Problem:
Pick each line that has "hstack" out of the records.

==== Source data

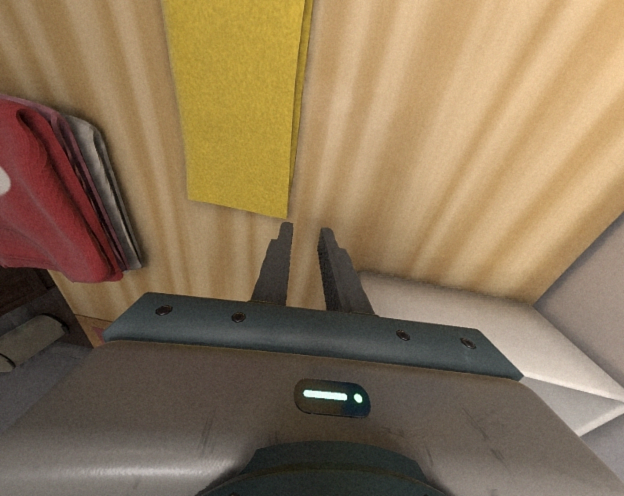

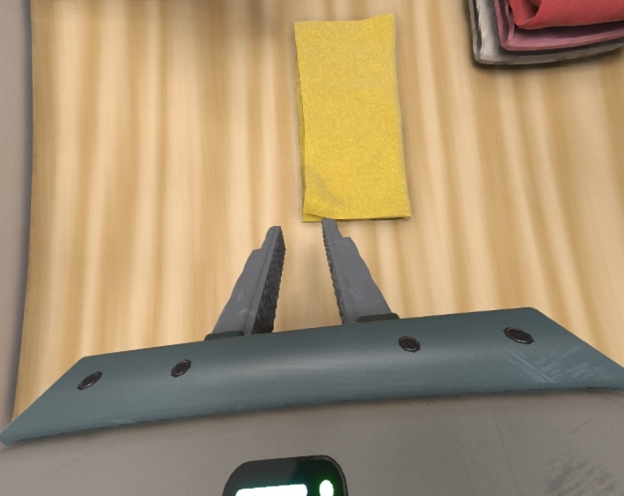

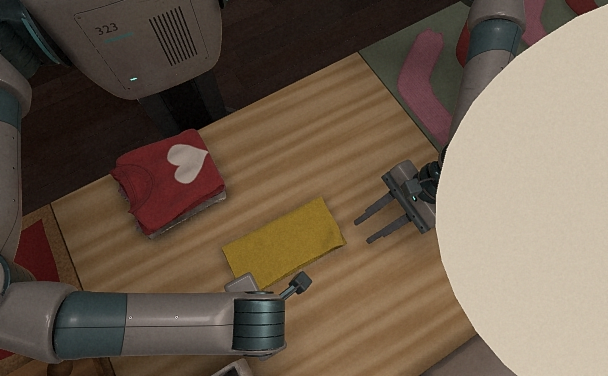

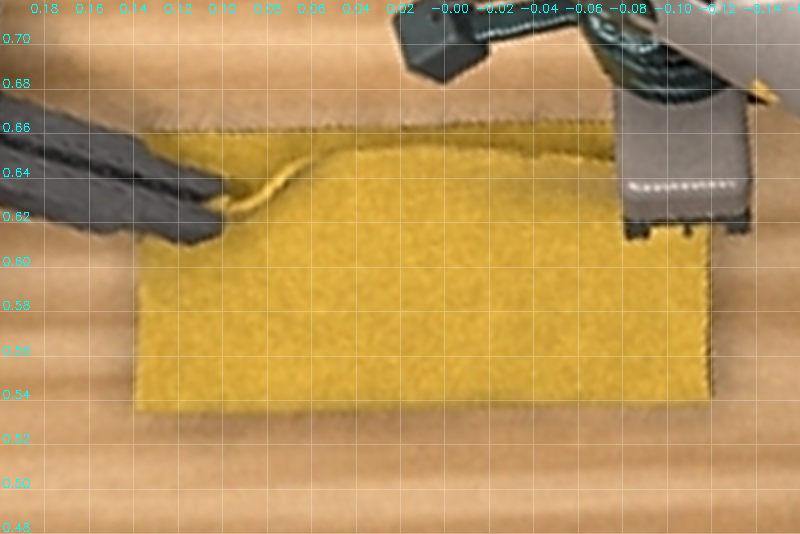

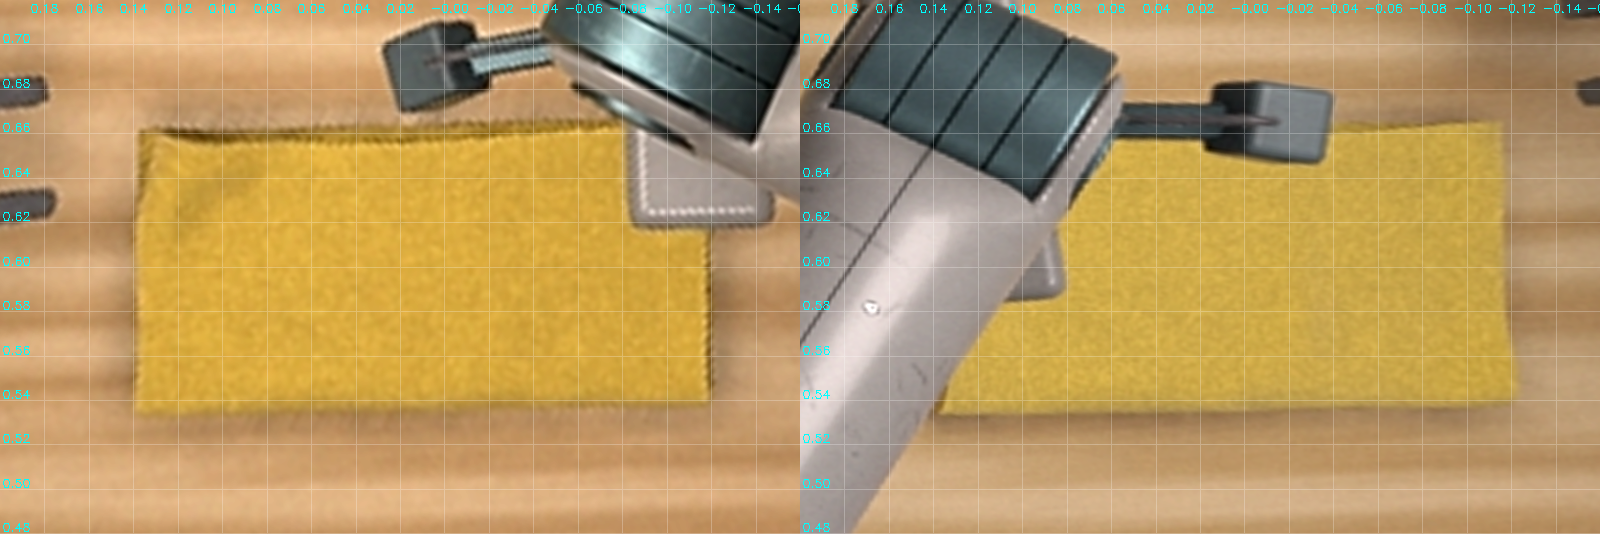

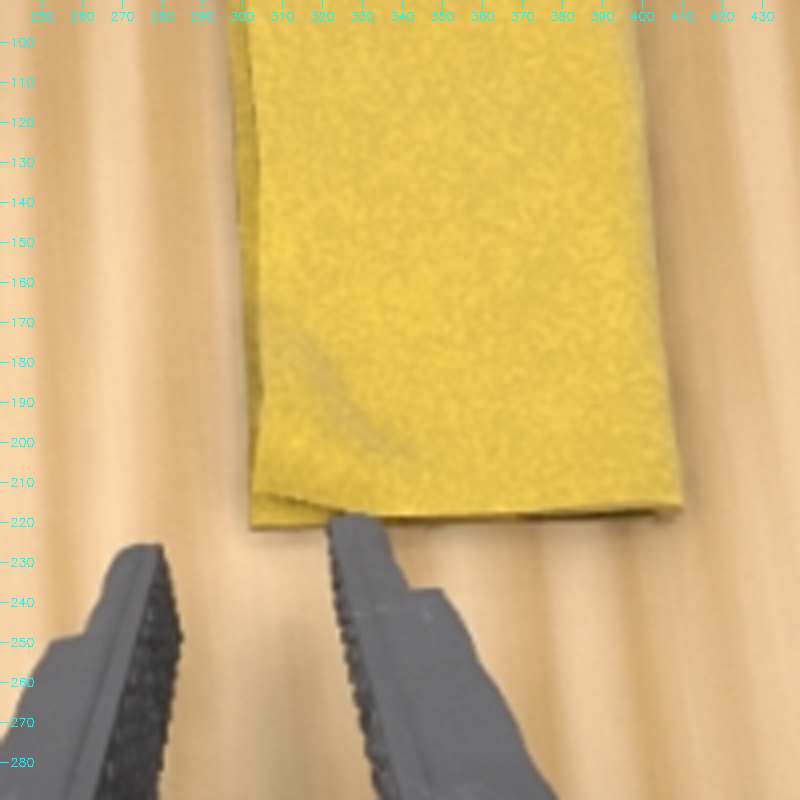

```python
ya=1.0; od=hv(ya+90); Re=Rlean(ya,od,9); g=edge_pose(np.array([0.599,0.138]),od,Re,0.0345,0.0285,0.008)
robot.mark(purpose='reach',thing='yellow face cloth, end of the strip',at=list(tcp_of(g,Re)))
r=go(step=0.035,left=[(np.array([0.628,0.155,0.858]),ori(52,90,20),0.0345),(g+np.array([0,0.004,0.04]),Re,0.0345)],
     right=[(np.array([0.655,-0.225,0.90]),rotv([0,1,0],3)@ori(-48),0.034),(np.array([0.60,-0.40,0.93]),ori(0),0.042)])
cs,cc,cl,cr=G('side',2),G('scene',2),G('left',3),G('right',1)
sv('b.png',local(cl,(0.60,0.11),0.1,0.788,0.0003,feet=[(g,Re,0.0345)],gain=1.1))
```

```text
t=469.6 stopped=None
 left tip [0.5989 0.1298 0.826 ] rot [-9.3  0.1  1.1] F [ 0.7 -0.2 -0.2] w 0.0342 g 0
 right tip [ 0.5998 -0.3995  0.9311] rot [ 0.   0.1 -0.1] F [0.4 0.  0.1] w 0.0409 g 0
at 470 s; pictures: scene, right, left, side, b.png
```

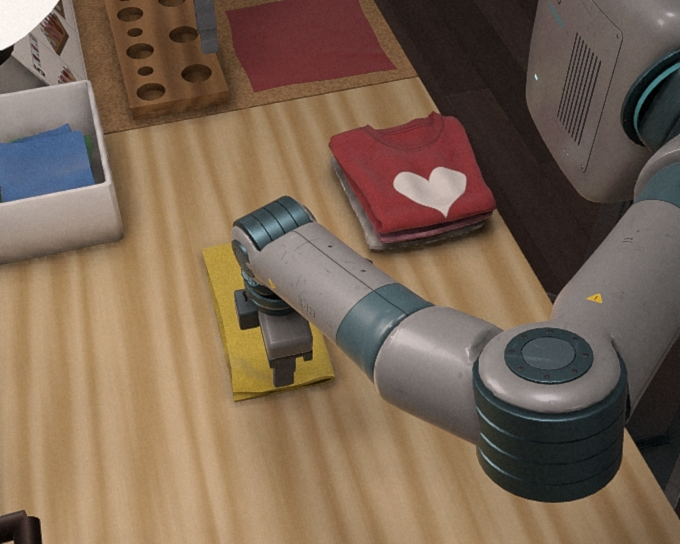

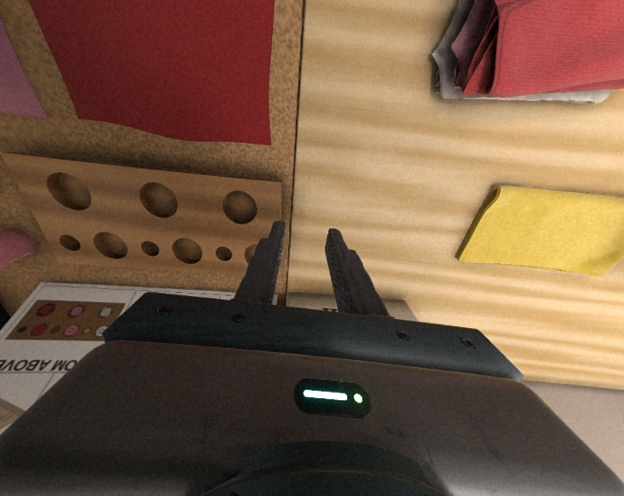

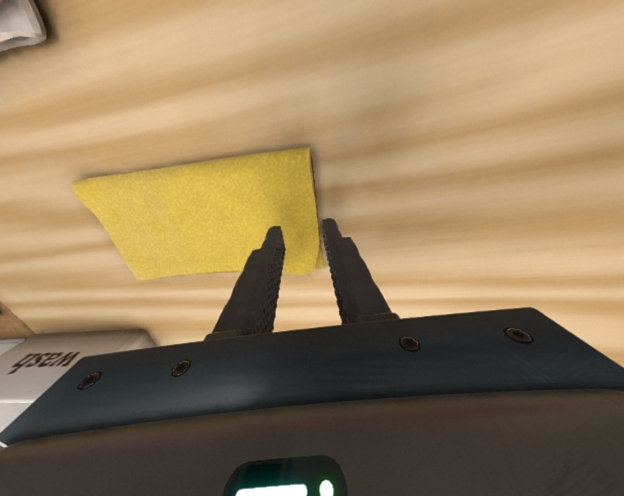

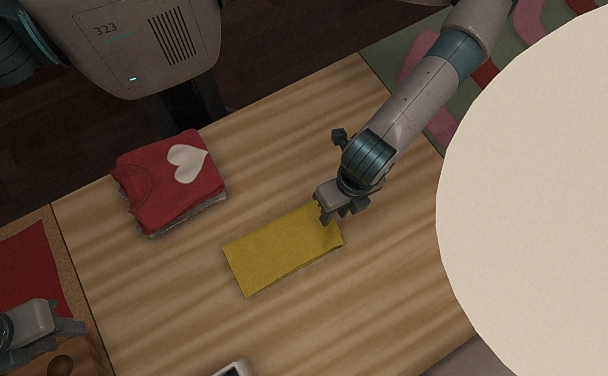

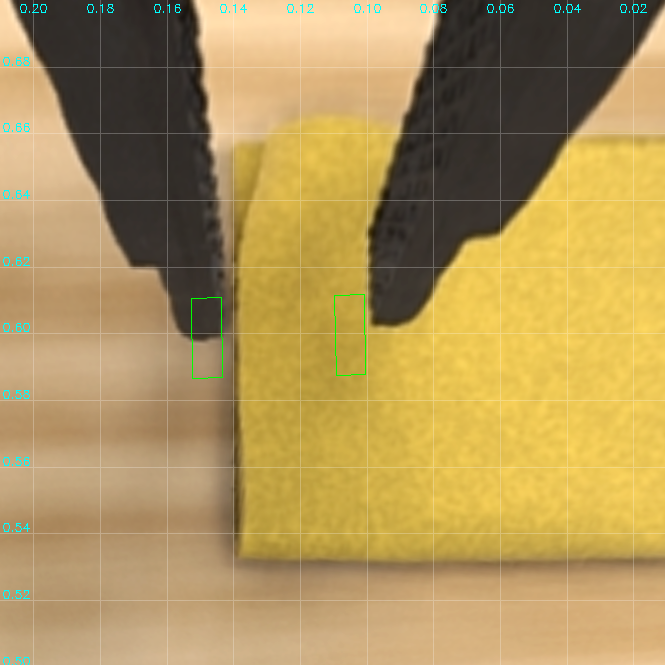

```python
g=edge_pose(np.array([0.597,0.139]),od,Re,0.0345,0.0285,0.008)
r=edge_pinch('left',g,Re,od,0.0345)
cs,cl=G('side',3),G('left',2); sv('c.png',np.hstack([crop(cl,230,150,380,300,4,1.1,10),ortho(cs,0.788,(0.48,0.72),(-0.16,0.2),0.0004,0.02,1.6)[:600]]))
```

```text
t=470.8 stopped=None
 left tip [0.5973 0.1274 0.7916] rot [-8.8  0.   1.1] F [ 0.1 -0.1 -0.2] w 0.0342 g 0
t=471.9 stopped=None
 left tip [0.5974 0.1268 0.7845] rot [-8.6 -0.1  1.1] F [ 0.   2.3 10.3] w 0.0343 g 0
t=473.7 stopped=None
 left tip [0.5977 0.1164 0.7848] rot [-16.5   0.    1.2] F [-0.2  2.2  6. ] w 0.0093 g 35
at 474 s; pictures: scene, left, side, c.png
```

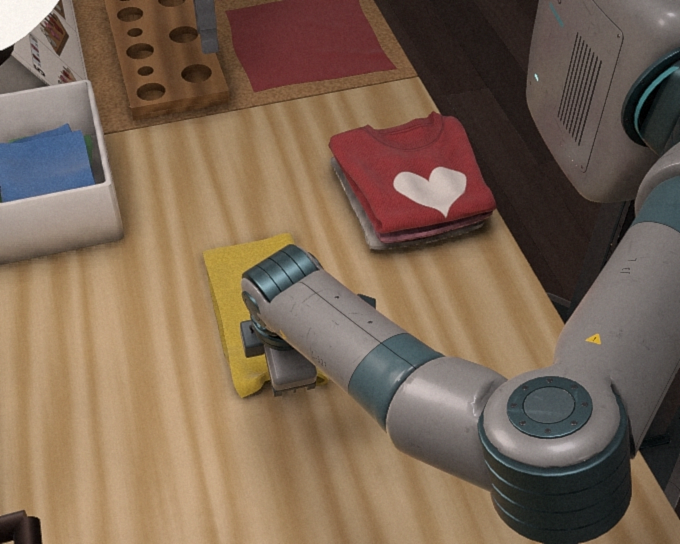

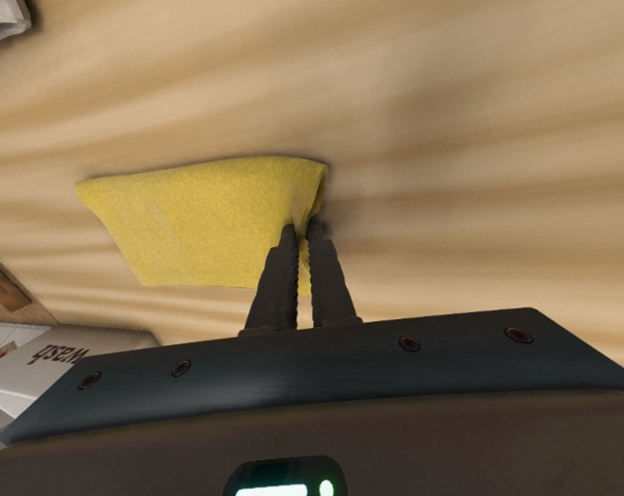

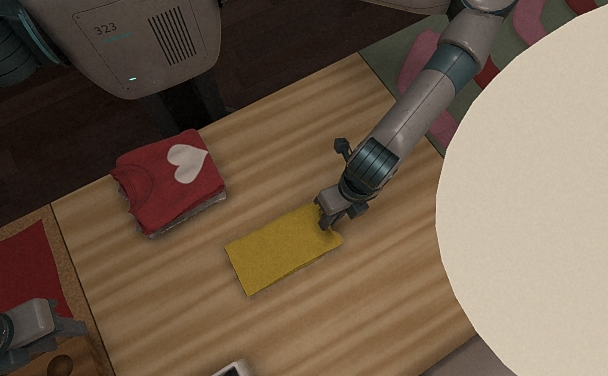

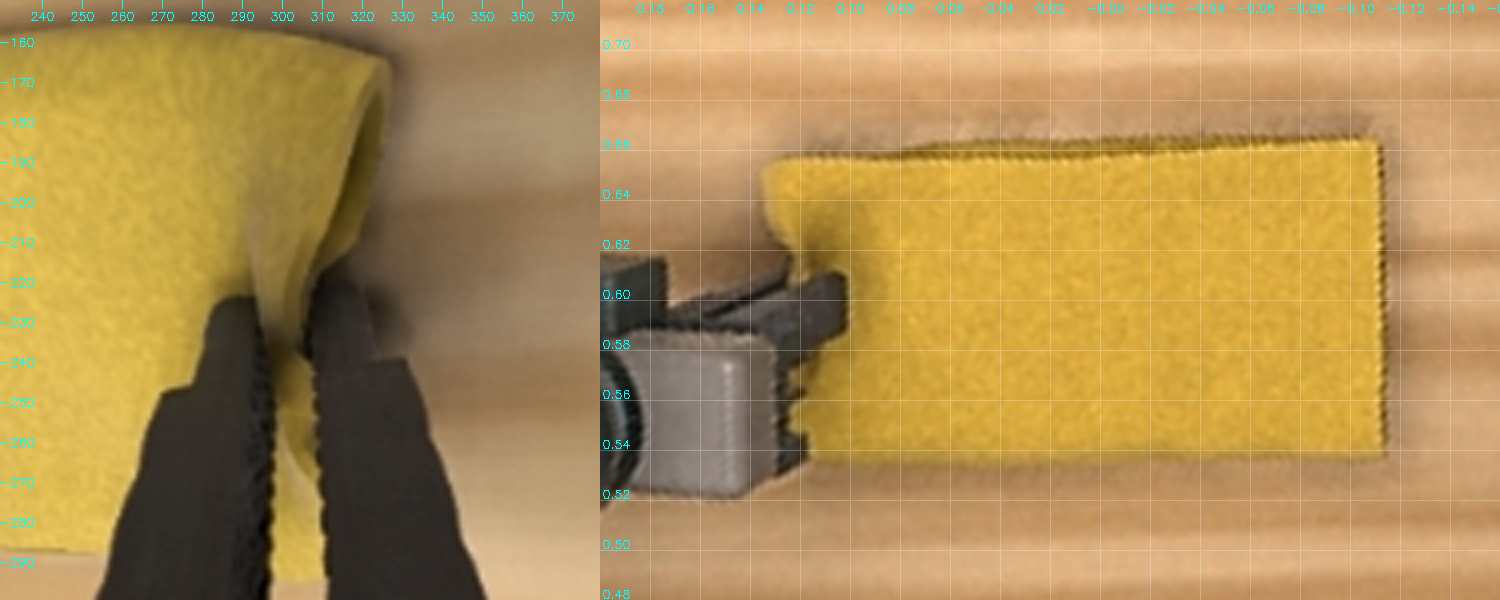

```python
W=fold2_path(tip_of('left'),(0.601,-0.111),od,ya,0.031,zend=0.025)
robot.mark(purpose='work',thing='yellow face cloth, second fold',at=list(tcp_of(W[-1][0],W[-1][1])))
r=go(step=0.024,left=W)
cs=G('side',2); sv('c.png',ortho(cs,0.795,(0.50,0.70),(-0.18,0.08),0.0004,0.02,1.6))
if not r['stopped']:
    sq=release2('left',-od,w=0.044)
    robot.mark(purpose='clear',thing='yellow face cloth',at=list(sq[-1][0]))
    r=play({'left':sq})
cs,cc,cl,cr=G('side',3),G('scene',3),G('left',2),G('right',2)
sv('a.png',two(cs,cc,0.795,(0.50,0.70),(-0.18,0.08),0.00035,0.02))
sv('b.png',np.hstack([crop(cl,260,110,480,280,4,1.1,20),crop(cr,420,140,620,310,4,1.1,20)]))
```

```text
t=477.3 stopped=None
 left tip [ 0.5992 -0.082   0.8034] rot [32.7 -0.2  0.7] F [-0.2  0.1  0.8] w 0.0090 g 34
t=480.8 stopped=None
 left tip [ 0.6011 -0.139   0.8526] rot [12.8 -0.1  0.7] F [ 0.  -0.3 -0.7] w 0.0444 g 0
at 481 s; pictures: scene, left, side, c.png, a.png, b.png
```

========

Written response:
cs,cl=G('side',3),G('left',2); sv('c.png',np.hstack([crop(cl,230,150,380,300,4,1.1,10),ortho(cs,0.788,(0.48,0.72),(-0.16,0.2),0.0004,0.02,1.6)[:600]]))
sv('b.png',np.hstack([crop(cl,260,110,480,280,4,1.1,20),crop(cr,420,140,620,310,4,1.1,20)]))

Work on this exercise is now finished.